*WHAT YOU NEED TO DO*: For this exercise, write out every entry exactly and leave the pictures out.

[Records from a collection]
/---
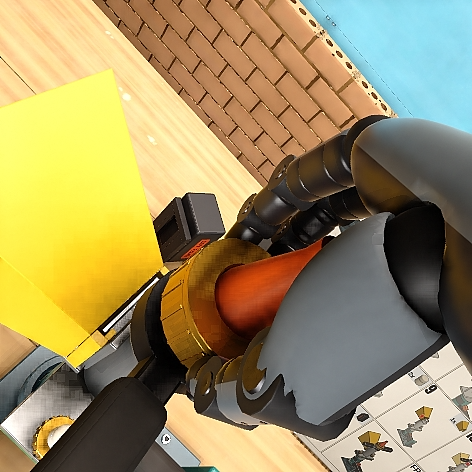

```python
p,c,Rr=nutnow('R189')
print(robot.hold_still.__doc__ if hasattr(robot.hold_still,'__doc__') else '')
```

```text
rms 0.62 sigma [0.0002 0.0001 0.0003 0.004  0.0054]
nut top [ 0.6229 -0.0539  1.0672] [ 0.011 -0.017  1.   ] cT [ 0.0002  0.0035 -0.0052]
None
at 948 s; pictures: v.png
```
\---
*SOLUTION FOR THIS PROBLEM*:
```python
p,c,Rr=nutnow('R189')
print(robot.hold_still.__doc__ if hasattr(robot.hold_still,'__doc__') else '')
```

```text
rms 0.62 sigma [0.0002 0.0001 0.0003 0.004  0.0054]
nut top [ 0.6229 -0.0539  1.0672] [ 0.011 -0.017  1.   ] cT [ 0.0002  0.0035 -0.0052]
None
at 948 s; pictures: v.png
```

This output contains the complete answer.